Верная тетя Галя так и осталась в подругах у матери. Замуж она не вышла, зато сделала карьеру – после химчистки устроилась паспортисткой в полицию, так уж повезло. Это она послала Даше открытку и позвала приехать. Оказалось, комната в коммуналке принадлежит матери – в свое время был у нее муж, который умер скоропостижно от отравления (выпил что-то некачественное). После его смерти мать совсем съехала с катушек и не пропила комнату только потому, что тетя Галя унесла и спрятала все документы, включая паспорт.
– Ты не бойся, – вздыхала тетя Галя, – она вся больная насквозь, долго не протянет… А тебе комната достанется, все-таки свой угол…
Пользуясь связями, она довольно быстро оформила комнату на Дашу. И вовремя, потому что мать как-то на рассвете захрипела, забила ногами, отчего продавленная панцирная сетка ужасно заскрипела. Даша еще крикнула сквозь сон, чтобы та угомонилась наконец и дала поспать. Тетя Галя устроила Дашу уборщицей в свой ЖЭК, и она с непривычки уставала, таская ведра и елозя шваброй по длинным коридорам.
Утром Даша обнаружила, что мать уже окоченела. Она страшно завизжала и выскочила в коммунальный коридор в одной ночной сорочке. Мать увезли, а ночью Даше приснилась бабушка. Она хмурилась и шевелила губами, говоря, что следует мать похоронить как положено, и отпеть, мать есть мать, и все такое…
«Не буду ничего делать, – подумала Даша, – какая она мне мать?..»

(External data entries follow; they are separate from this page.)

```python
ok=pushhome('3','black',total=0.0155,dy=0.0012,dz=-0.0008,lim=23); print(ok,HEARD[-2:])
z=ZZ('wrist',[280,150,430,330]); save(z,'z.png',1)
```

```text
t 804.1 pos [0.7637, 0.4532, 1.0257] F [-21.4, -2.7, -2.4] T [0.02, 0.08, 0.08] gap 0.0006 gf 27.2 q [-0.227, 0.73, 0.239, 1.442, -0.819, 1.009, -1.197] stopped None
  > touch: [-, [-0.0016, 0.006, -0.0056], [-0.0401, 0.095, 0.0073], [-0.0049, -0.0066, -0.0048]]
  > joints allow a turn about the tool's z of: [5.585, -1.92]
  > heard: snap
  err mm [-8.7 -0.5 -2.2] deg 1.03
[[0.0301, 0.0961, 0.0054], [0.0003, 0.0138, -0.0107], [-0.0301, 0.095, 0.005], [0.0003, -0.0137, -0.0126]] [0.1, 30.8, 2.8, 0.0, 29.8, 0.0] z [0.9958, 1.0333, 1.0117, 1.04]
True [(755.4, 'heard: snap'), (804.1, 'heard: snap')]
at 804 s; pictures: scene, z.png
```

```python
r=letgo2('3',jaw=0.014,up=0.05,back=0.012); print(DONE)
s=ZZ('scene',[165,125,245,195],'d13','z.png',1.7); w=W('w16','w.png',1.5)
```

Потом она задала себе вопрос, как там бабушка. Она не вспоминала о ней ни разу. Вот интересно, на какой книге прокляла она сбежавшую внучку? Кто это был – Мельников-Печерский или Мамин-Сибиряк? А может быть, Гарин-Михайловский?
Даша бабушкиных книг не читала из упрямства и духа противоречия, но имена на корешках с детства врезались ей в память.
Похоронами занималась верная тетя Галя, она же помогла Даше выбросить жуткую кровать и всю мебель, кроме стола. И оклеила вместе с Дашей комнату простыми бумажными обоями, и подарила новую клеенку на стол вместо старой, выцветшей и прорванной.
Даша записалась на секретарские курсы, потому что тетя Галя уверенно сказала, что больше никакой работы она не найдет. Бухгалтером, даже если и выучится, сопливую девчонку никто не возьмет, а секретарем – вполне возможно.